Adani group may buy Dhamra port’s export terminal
Adani group is examining a possible deal to buy the export terminal at Dhamra port in Orissa that has been lying mostly idle since it opened for operations in September, Live Mint reports.
Dhamra Port Co. Ltd (DPCL) put up the dry bulk export terminal for sale as iron ore shipments from India-meant to be its main commodity-hit a hurdle due to increases in export duty and rail freight rate.
The terminal has loaded a mere 200,000 tonnes of iron ore in the eight months since it began operations, though it is equipped to handle about 13.5 million tonnes (mt) a year.
DPCL mandated Kotak Investment Banking to find a buyer for the export terminal.
The proposed transaction has attracted Adani Ports and Special Economic Zone Ltd, the operator of India’s biggest private port at Mundra in Gujarat. Details on other suitors were not available.
“We have been approached by Kotak and we are analysing the deal,” an executive at Adani group said on condition of anonymity because the firm is bound by a confidentiality agreement it has signed with the investment bank.
A deal at Dhamra will help the Ahmedabad-based Adani group strengthen its presence on the eastern coast, besides helping its commodity trading business, said an executive at the Mumbai office of a global consulting firm. He did not want to be named because of his company’s policy on speaking with the media.
Mint has reviewed a copy of the note prepared by Kotak Investment Banking for the benefit of potential suitors for the transaction, which it has code-named Project Vulcan.
“It’s a strategic move,” said Santosh Kumar Mohapatra, chief executive officer of Dhamra Port, an equal joint venture between Larsen and Toubro Ltd and Tata Steel Ltd. “If someone else sees greater value in running the terminal as an export facility, then why not.”

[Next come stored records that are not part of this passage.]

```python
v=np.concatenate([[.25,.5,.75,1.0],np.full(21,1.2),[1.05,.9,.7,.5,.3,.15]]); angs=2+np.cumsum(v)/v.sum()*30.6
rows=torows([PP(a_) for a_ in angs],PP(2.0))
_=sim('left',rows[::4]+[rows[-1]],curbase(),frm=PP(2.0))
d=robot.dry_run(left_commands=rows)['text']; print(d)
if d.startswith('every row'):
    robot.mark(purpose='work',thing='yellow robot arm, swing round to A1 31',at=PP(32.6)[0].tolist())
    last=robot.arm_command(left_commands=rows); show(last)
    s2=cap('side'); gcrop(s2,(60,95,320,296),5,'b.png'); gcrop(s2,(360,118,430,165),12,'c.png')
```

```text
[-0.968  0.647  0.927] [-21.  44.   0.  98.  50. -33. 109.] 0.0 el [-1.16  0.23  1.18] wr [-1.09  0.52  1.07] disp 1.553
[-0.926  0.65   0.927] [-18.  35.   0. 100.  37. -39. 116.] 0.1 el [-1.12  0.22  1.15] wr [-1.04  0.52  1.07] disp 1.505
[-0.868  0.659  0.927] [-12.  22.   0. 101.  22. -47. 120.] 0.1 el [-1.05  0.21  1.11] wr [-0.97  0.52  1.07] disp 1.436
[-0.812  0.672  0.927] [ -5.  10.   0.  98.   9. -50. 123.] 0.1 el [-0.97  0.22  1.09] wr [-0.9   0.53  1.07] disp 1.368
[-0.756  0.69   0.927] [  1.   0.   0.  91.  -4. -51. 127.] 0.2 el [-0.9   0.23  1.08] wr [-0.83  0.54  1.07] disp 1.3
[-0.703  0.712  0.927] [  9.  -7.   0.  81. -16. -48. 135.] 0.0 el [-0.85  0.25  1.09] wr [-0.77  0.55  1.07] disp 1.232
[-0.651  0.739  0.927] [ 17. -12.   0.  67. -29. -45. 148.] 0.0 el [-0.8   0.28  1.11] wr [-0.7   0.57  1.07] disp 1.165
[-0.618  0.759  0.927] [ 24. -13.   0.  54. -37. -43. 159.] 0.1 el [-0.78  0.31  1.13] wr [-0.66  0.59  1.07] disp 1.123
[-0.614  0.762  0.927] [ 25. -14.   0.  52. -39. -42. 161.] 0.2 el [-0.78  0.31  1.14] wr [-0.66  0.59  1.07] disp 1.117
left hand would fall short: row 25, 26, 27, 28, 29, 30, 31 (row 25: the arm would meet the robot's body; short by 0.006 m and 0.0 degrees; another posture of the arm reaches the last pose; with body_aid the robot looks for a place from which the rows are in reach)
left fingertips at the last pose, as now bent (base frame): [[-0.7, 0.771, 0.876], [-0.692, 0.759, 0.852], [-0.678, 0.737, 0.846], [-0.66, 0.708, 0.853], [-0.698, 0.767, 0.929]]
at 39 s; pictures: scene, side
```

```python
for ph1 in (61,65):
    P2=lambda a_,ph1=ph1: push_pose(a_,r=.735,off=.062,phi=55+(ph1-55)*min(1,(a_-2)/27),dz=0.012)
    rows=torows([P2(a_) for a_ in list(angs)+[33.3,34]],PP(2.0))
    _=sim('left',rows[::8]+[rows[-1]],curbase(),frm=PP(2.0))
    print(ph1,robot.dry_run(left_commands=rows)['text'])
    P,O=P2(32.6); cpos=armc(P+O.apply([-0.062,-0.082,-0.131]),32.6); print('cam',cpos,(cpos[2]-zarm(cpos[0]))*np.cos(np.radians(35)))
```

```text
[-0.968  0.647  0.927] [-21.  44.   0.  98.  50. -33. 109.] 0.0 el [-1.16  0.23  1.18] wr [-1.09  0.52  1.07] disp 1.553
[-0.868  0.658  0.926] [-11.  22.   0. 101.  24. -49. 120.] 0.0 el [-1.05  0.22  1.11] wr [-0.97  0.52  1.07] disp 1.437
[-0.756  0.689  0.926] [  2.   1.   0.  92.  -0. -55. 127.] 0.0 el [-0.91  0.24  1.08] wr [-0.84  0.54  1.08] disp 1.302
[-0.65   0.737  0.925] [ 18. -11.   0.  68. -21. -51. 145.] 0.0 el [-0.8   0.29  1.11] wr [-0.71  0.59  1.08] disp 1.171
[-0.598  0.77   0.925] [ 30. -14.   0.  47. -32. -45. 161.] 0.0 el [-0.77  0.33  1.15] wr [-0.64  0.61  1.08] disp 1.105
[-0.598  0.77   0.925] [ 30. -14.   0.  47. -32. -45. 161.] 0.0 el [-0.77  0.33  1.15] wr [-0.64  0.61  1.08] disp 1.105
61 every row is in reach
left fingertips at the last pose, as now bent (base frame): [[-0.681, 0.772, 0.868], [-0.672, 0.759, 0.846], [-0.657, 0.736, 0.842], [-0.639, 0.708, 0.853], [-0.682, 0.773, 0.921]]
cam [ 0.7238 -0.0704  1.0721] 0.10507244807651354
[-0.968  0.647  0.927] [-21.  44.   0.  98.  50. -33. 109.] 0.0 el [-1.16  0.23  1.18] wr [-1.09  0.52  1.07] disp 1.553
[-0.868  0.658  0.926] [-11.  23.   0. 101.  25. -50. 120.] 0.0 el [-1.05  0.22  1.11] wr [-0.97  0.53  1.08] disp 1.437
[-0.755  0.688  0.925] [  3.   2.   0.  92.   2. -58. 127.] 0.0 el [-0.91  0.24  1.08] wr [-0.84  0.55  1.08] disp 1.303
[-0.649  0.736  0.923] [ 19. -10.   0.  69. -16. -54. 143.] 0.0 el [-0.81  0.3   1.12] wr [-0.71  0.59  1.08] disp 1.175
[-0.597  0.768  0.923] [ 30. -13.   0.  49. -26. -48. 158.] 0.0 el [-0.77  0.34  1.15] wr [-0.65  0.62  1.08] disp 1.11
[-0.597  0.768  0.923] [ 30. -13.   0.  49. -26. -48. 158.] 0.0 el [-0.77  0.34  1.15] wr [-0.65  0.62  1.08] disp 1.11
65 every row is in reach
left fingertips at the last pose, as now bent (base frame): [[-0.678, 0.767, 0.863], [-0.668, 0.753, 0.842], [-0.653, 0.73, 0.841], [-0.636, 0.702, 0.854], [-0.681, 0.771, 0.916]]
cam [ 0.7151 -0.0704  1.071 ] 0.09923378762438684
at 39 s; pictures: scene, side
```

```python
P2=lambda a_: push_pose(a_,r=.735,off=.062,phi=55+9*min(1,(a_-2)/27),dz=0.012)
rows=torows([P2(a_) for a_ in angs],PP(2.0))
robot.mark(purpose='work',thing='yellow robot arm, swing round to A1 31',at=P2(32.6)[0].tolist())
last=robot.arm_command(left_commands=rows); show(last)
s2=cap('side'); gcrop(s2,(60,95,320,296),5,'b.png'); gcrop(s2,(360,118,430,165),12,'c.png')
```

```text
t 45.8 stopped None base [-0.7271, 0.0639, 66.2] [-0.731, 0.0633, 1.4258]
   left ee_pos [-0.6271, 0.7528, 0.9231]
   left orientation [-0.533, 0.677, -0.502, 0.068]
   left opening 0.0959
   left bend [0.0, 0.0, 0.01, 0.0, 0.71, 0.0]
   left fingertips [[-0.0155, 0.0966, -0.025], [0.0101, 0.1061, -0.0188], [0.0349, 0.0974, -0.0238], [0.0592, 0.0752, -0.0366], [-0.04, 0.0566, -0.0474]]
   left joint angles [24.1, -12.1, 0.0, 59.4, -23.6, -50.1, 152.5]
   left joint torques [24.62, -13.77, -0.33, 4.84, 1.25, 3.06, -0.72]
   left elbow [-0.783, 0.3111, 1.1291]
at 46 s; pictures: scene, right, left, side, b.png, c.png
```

The sale of the export terminal will be structured through a sub-lease agreement whereby the investor will have to pay some upfront money and share a portion of the annual revenues with DPCL.
The quantum of the revenue share will be determined through a bidding process, according to a person briefed on the proposed transaction, who declined to be identified. This is the format typically followed for port deals.
Being a port outside the Union government’s control, DPCL is free to set its own rates. Rates at Union government-controlled ports are set by the Tariff Authority for Major Ports.
Port consultants, however, said this may not be the right time to sell the export terminal because of the weak market conditions, but Dhamra port may be under pressure from its lenders.
“They will not get the right valuation,” said an executive with a Mumbai-based infrastructure consultancy, who, too, declined to be named.
DPCL could be under pressure from its banks, led by IDBI Bank Ltd, which have loaned it about Rs.2,500 crore to construct the new port, the executive said.
Dhamra Port also runs a coal import terminal that has a capacity to load 13.5 mt of cargo a year. This terminal has loaded about 6 mt since it began operations in May for customers including Tata Steel, and is not on sale.
DPCL was awarded the rights to develop and operate a port at Dhamra for 30 years by the Orissa government in 2004. The contract can be extended for two additional periods of 10 years each.
The Rs.3,200-crore first phase of the port began commercial operations from two fully mechanized berths capable of handling coking coal, steam and thermal coal, limestone and iron ore.
Dhamra port, located between the Union government-controlled Haldia and Paradip ports, is one of the deepest on India’s eastern coast and is capable of allowing super cape-size vessels-the biggest of the dry bulk ships capable of loading as much as 180,000 tonnes of cargo-to dock.
The port is located close to the mineral belt of Orissa, Jharkhand and West Bengal and is connected to the hinterland (cargo-generating areas) through a 62km-long railway track linking Dhamra to Bhadrak on the main Howrah-Chennai line. The Rs.900 crore rail link, funded by DPCL, is the longest electrified private rail line in India.
India’s iron ore exports fell to 60.6 mt in fiscal 2012 from 97.66 mt a year earlier, said R.K. Sharma, secretary general of the Federation of Indian Mineral Industries.
A ban on the export of the steel-making commodity from Karnataka, India’s second biggest producer of iron ore, was compensated by production from the eastern region.
“However, the 30% export duty on iron ore and a higher rail freight for moving the commodity for exports has made India’s iron ore totally uncompetitive in the global market. This has led to the drop in India’s iron ore exports,” Sharma said.
The rail freight for transporting iron ore meant for exports is more than three times the rate for local movement of the commodity, he noted.
The problems facing India’s iron ore trade has forced firms that put up port facilities for exporting the commodity to look at options.
In February, the board of Ennore Port Ltd, India’s only corporate port controlled by the Union government, agreed to a request from Sical Iron Ore Terminals Ltd to handle coal at its iron ore loading facility after the export ban on the commodity from Karnataka rendered the terminal idle since it was opened in January 2011. Sical Iron Ore is a joint venture company formed by Sical Logistics Ltd and state-run commodity trader MMTC Ltd to develop and operate the new terminal at Ennore port in Tamil Nadu for 30 years.